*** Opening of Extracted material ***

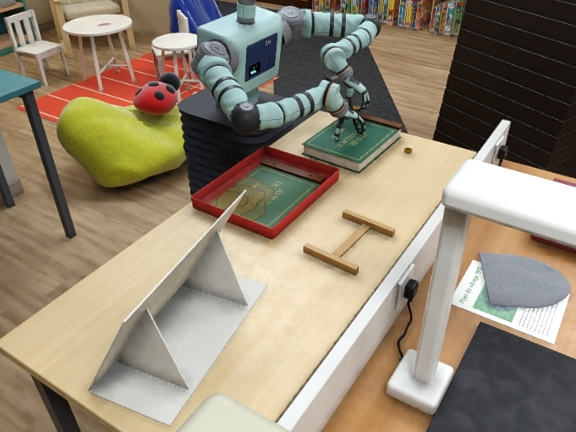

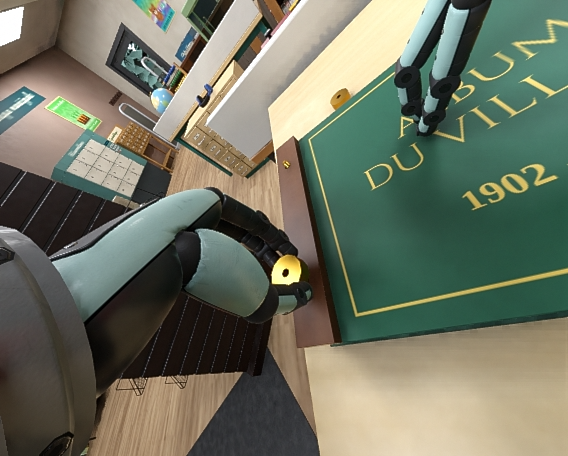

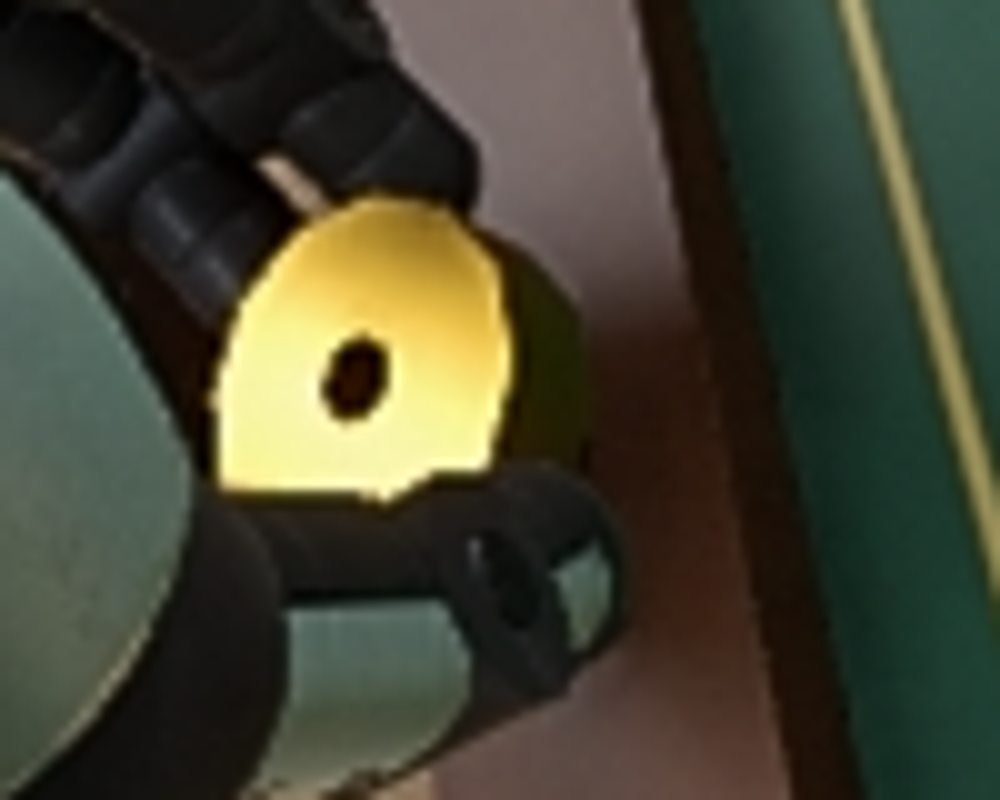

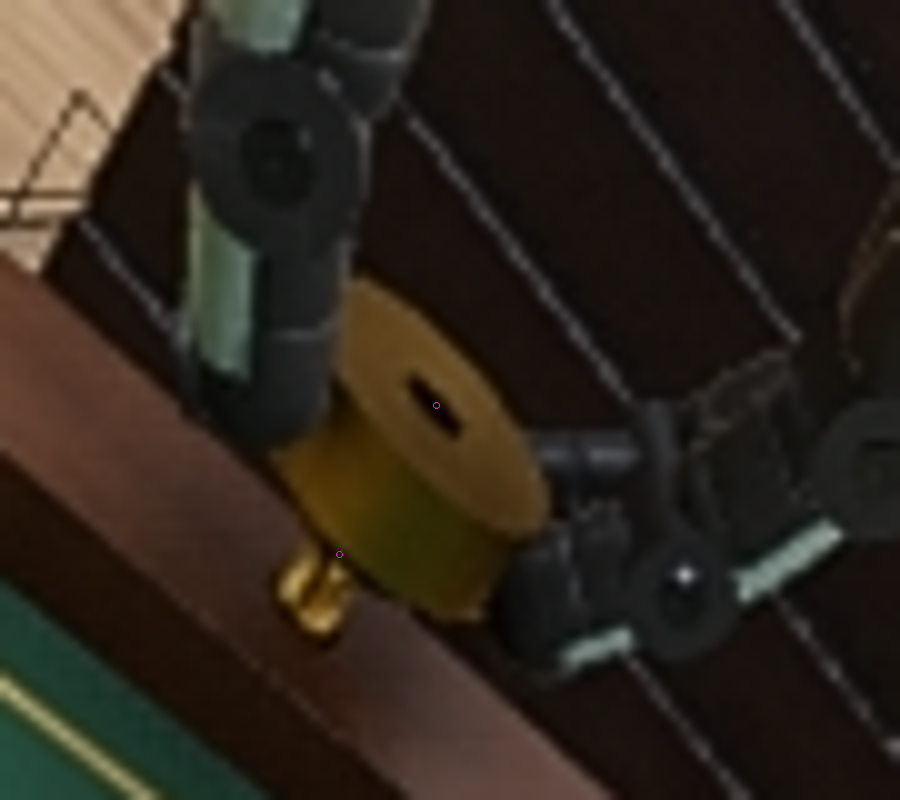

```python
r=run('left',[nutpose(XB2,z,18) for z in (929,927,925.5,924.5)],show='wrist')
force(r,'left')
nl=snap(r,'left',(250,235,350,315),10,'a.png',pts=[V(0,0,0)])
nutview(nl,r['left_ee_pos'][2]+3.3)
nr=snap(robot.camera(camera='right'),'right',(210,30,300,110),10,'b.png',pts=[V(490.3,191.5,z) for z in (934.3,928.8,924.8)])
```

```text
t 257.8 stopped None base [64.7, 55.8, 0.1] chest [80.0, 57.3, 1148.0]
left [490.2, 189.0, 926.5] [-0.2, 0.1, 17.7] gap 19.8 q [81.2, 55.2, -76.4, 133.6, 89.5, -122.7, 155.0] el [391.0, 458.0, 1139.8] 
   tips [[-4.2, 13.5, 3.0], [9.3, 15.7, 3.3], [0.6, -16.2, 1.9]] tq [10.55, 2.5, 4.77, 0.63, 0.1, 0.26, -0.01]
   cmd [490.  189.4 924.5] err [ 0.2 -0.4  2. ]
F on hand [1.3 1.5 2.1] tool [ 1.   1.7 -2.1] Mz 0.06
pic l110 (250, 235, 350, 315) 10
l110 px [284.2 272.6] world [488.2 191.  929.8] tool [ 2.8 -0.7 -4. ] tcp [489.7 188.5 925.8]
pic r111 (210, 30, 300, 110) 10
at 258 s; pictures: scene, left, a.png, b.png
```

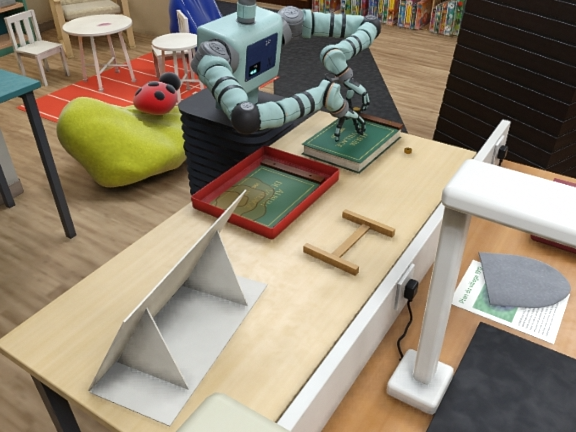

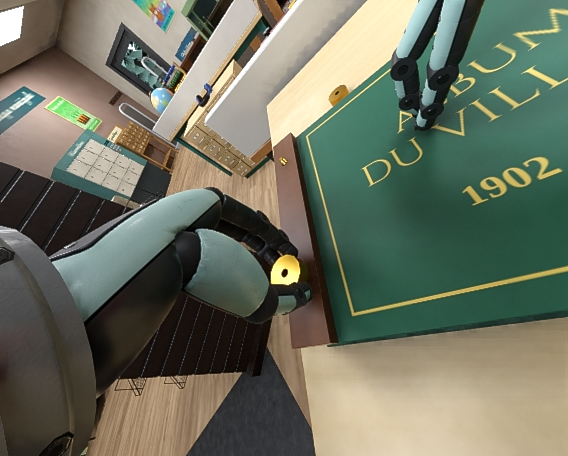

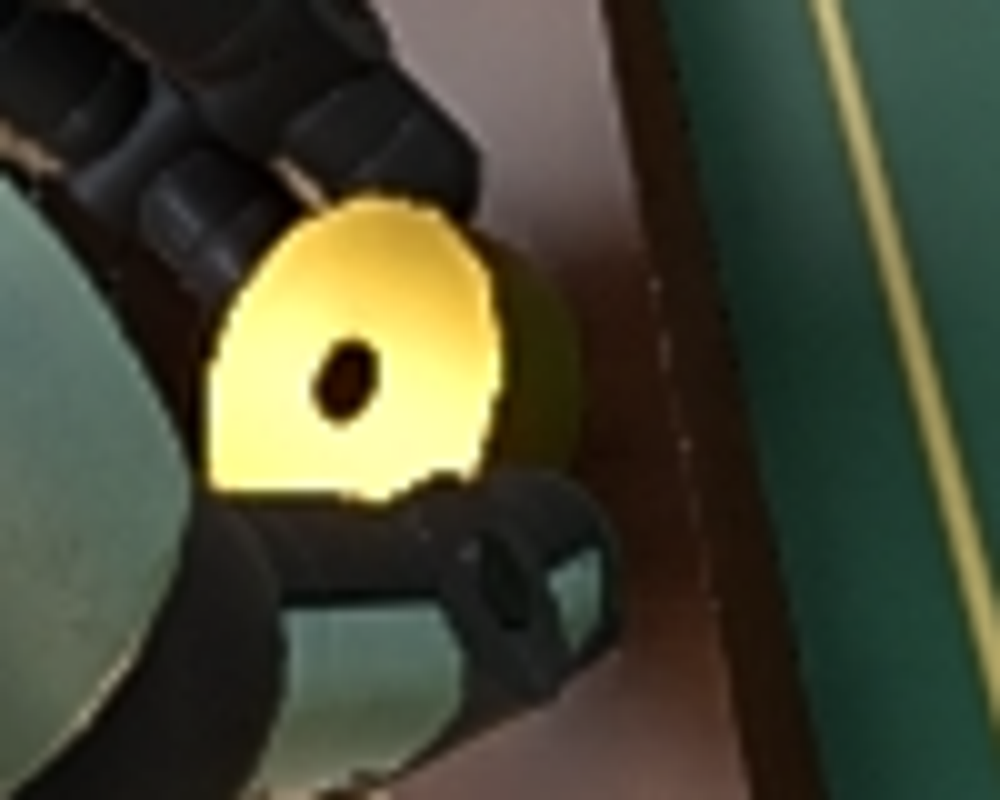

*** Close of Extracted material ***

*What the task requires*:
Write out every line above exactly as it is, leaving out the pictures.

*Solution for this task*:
```python
r=run('left',[nutpose(XB2,z,18) for z in (929,927,925.5,924.5)],show='wrist')
force(r,'left')
nl=snap(r,'left',(250,235,350,315),10,'a.png',pts=[V(0,0,0)])
nutview(nl,r['left_ee_pos'][2]+3.3)
nr=snap(robot.camera(camera='right'),'right',(210,30,300,110),10,'b.png',pts=[V(490.3,191.5,z) for z in (934.3,928.8,924.8)])
```

```text
t 257.8 stopped None base [64.7, 55.8, 0.1] chest [80.0, 57.3, 1148.0]
left [490.2, 189.0, 926.5] [-0.2, 0.1, 17.7] gap 19.8 q [81.2, 55.2, -76.4, 133.6, 89.5, -122.7, 155.0] el [391.0, 458.0, 1139.8] 
   tips [[-4.2, 13.5, 3.0], [9.3, 15.7, 3.3], [0.6, -16.2, 1.9]] tq [10.55, 2.5, 4.77, 0.63, 0.1, 0.26, -0.01]
   cmd [490.  189.4 924.5] err [ 0.2 -0.4  2. ]
F on hand [1.3 1.5 2.1] tool [ 1.   1.7 -2.1] Mz 0.06
pic l110 (250, 235, 350, 315) 10
l110 px [284.2 272.6] world [488.2 191.  929.8] tool [ 2.8 -0.7 -4. ] tcp [489.7 188.5 925.8]
pic r111 (210, 30, 300, 110) 10
at 258 s; pictures: scene, left, a.png, b.png
```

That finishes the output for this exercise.